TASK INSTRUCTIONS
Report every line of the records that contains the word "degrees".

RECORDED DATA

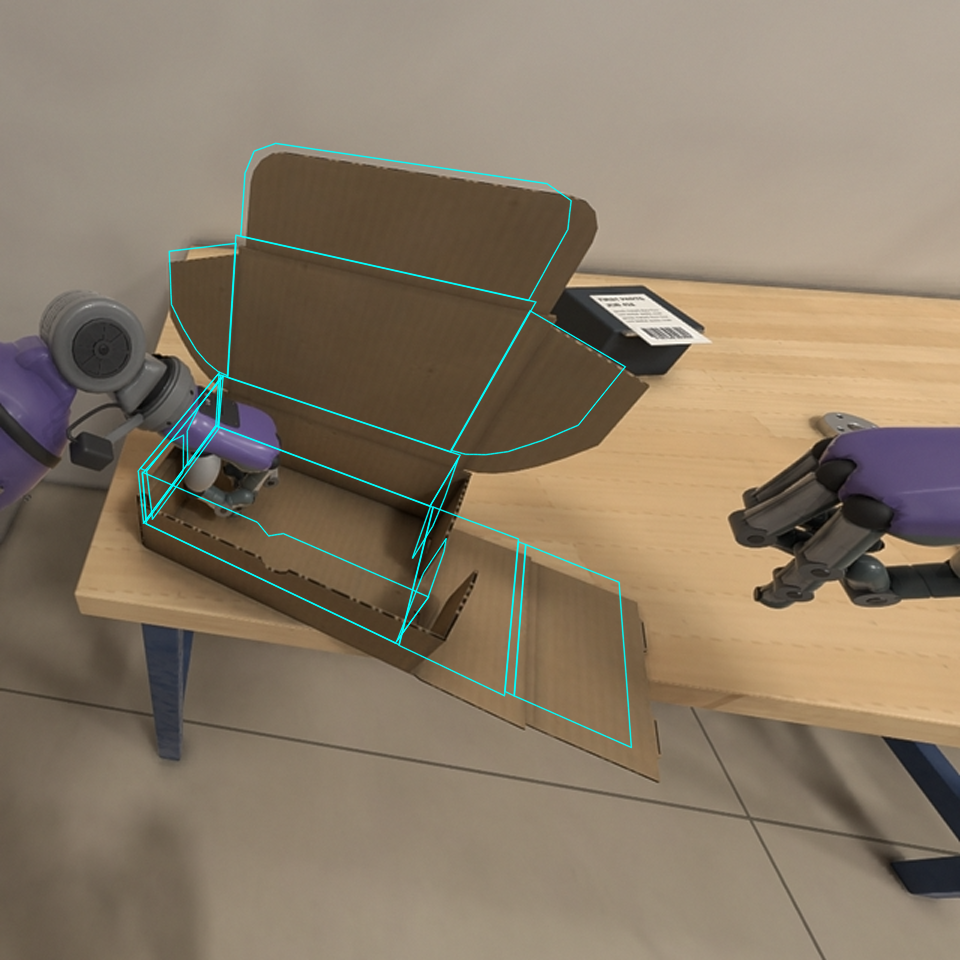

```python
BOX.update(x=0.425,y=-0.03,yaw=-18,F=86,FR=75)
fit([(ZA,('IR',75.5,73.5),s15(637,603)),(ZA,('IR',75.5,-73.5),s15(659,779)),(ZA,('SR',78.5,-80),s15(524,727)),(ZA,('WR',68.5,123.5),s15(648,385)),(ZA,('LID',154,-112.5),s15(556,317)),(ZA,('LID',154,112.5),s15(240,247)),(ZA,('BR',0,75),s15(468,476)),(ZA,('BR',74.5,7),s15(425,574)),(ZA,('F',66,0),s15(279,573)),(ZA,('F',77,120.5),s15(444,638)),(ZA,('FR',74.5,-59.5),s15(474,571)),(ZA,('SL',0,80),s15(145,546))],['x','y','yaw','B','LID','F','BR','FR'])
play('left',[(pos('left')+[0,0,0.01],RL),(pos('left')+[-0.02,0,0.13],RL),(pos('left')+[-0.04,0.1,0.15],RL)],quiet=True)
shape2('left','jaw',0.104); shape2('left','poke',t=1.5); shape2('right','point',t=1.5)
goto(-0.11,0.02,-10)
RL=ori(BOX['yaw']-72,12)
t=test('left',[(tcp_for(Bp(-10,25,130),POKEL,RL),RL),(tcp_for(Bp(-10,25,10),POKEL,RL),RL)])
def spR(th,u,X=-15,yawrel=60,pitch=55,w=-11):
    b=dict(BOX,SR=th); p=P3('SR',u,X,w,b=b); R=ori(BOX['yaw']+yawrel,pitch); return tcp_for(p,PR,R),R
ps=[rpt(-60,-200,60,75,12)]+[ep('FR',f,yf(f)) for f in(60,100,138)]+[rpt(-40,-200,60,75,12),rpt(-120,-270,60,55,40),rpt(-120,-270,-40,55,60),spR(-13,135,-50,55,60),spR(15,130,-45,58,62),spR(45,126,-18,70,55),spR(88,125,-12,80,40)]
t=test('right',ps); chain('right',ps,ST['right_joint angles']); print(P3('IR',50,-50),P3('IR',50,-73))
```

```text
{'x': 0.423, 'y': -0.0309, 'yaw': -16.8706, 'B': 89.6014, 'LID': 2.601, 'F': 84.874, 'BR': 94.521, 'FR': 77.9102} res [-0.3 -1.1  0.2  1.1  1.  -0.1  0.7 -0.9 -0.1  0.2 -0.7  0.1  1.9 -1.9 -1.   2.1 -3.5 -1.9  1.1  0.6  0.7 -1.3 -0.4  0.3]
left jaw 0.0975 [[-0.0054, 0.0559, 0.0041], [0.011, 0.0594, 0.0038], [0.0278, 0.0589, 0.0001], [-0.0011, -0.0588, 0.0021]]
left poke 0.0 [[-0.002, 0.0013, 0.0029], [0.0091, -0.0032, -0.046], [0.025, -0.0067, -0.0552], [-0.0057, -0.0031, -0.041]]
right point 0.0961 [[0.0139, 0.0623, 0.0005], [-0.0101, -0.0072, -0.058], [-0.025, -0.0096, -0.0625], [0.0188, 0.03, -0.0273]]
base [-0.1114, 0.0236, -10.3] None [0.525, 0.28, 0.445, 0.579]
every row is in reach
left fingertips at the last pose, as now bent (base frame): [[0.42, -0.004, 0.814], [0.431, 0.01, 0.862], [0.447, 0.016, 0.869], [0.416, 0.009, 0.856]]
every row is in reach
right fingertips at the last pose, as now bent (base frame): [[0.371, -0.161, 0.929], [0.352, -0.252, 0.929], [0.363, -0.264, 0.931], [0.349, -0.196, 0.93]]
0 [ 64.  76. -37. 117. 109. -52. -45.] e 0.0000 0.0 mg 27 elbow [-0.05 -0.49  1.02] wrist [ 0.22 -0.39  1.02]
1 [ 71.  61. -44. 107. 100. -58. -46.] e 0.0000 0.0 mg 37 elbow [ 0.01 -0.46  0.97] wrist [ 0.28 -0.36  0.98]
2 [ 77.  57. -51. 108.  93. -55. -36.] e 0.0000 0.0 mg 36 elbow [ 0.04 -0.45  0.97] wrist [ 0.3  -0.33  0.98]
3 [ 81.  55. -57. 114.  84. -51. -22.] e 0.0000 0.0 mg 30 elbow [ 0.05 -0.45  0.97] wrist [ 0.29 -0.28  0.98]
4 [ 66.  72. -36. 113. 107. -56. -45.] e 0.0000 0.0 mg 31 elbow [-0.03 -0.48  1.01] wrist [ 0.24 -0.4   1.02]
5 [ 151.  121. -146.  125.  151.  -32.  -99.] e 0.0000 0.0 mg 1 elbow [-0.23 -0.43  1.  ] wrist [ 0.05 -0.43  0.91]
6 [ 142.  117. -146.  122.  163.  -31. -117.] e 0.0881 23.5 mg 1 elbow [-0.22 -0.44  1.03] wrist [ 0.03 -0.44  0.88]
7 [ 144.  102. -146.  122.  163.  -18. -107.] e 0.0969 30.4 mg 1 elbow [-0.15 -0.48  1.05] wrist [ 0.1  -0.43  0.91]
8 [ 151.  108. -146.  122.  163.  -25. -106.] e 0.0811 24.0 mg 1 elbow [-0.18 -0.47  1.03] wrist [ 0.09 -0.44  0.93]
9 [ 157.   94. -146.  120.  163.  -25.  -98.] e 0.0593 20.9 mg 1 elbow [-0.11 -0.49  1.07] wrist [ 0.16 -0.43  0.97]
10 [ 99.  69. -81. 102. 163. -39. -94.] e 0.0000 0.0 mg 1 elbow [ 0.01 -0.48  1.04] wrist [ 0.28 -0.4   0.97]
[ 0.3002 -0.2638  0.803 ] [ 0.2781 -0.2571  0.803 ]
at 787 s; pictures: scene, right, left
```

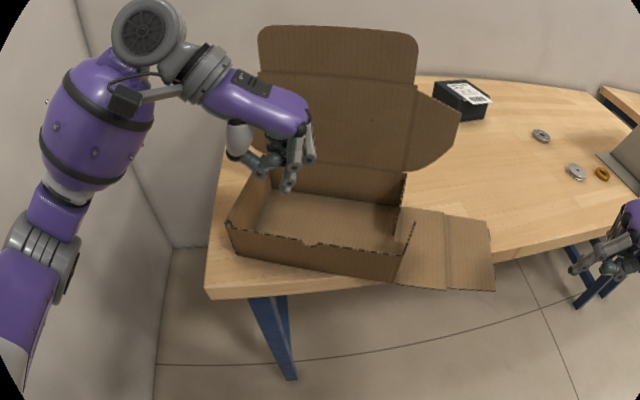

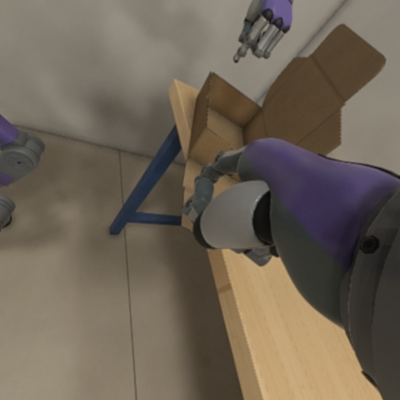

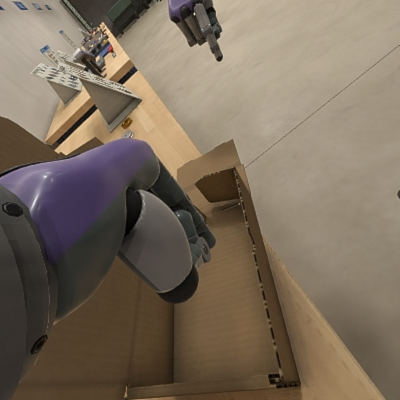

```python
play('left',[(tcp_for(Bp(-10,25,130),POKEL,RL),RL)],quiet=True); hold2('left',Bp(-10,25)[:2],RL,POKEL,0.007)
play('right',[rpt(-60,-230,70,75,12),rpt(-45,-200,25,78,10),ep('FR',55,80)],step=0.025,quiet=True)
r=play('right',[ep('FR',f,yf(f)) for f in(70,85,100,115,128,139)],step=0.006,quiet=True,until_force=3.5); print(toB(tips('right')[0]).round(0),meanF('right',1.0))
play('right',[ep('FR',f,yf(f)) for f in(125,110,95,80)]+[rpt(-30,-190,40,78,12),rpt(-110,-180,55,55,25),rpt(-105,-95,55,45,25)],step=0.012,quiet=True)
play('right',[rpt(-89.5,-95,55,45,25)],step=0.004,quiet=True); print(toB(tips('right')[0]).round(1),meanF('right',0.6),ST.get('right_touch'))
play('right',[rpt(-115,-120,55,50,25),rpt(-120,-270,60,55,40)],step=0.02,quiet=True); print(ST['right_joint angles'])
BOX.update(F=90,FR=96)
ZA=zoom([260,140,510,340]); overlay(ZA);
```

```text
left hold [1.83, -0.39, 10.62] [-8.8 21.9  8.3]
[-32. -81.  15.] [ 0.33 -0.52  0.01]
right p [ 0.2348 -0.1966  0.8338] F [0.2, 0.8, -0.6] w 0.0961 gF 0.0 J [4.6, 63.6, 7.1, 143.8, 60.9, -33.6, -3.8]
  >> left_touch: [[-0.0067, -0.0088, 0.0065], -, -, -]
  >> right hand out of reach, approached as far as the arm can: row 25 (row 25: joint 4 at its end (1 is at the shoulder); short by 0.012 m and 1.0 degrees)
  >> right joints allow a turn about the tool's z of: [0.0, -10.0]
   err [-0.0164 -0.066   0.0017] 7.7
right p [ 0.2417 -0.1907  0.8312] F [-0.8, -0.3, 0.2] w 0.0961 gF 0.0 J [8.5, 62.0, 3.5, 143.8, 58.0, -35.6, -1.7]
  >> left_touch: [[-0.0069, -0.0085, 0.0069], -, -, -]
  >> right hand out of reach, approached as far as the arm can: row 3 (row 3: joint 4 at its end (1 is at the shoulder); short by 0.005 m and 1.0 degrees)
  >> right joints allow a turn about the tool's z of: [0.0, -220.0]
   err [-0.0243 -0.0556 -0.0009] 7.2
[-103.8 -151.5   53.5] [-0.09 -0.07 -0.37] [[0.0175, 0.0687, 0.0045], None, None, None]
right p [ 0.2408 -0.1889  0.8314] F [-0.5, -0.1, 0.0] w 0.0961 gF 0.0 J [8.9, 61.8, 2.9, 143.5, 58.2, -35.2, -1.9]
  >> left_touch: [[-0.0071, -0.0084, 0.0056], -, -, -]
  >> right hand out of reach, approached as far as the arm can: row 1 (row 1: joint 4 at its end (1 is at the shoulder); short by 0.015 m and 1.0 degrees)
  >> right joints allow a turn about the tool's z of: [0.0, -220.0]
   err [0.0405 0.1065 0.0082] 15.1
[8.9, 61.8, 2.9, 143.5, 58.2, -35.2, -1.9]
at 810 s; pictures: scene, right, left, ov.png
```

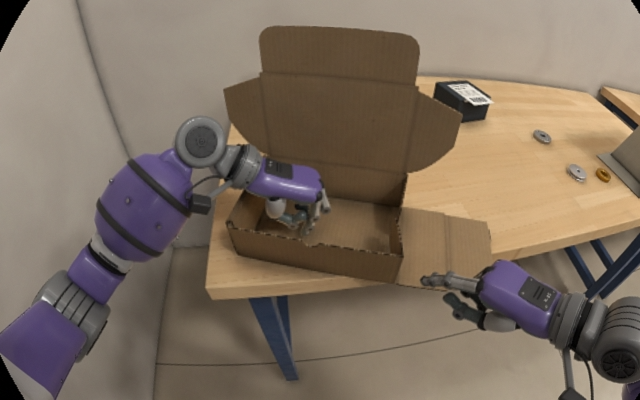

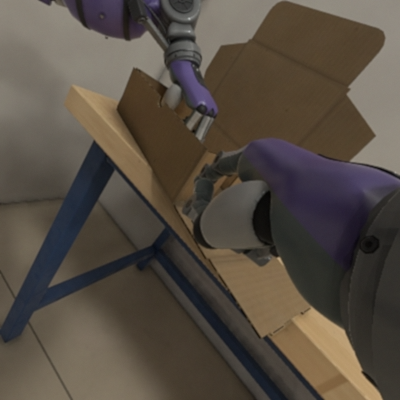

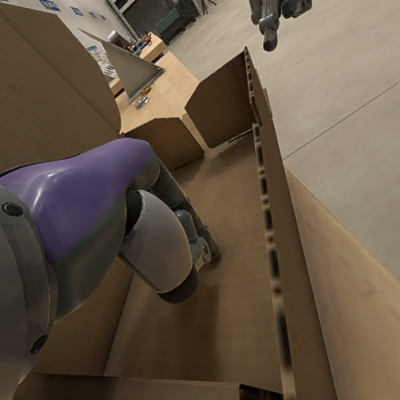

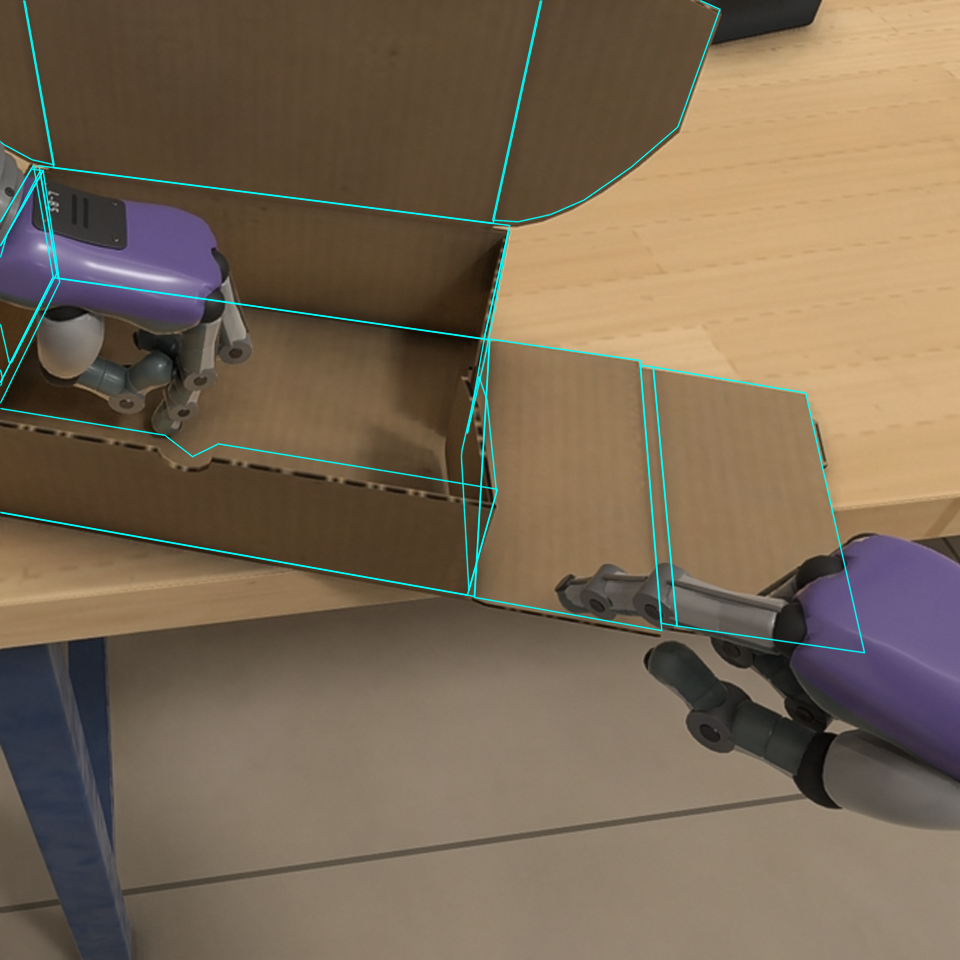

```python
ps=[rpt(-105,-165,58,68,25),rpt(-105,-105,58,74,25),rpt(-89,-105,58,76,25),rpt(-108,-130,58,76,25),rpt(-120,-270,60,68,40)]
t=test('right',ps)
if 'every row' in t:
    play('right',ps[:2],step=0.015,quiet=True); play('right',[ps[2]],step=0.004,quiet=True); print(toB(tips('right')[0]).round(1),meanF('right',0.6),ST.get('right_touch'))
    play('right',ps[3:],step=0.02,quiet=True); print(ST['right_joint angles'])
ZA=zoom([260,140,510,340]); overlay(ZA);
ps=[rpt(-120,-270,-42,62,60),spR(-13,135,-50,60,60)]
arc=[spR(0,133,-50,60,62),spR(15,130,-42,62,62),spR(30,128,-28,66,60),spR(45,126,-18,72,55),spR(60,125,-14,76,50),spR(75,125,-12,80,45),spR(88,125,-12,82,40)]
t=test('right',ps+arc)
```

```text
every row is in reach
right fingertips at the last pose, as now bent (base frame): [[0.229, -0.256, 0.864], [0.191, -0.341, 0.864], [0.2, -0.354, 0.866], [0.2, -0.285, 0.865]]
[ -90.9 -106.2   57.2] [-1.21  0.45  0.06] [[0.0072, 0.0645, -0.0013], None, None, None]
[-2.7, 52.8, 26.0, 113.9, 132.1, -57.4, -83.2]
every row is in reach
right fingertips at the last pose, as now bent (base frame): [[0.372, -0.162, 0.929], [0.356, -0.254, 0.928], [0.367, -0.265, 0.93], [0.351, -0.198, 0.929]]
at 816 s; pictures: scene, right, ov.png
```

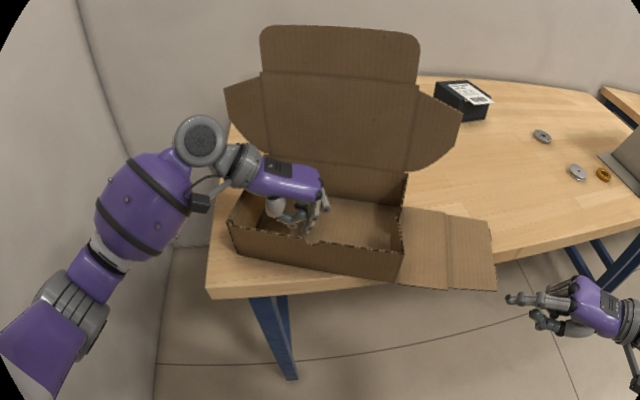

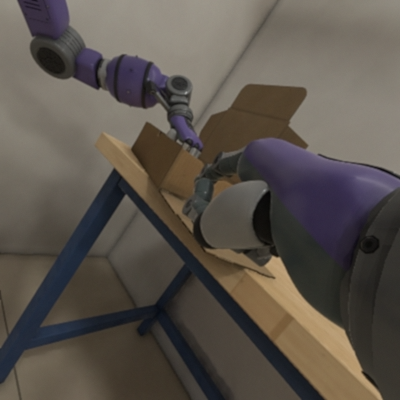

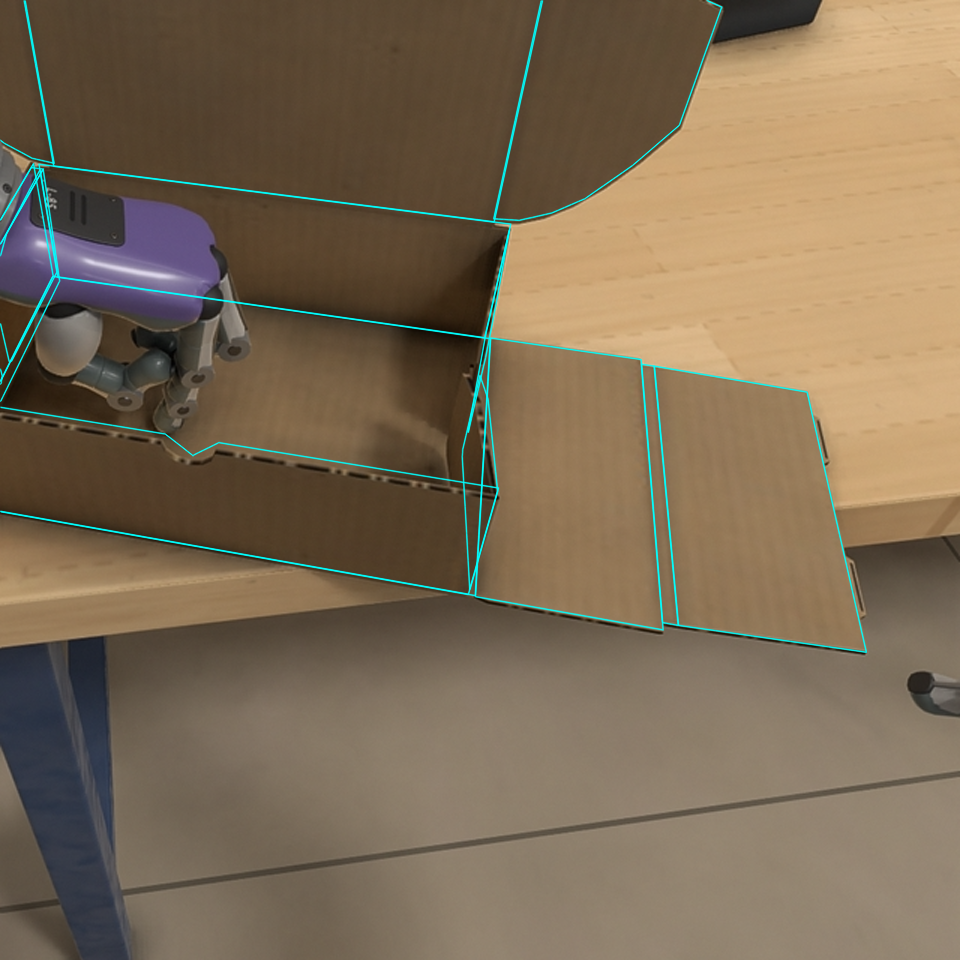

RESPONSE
  >> right hand out of reach, approached as far as the arm can: row 25 (row 25: joint 4 at its end (1 is at the shoulder); short by 0.012 m and 1.0 degrees)
  >> right hand out of reach, approached as far as the arm can: row 3 (row 3: joint 4 at its end (1 is at the shoulder); short by 0.005 m and 1.0 degrees)
  >> right hand out of reach, approached as far as the arm can: row 1 (row 1: joint 4 at its end (1 is at the shoulder); short by 0.015 m and 1.0 degrees)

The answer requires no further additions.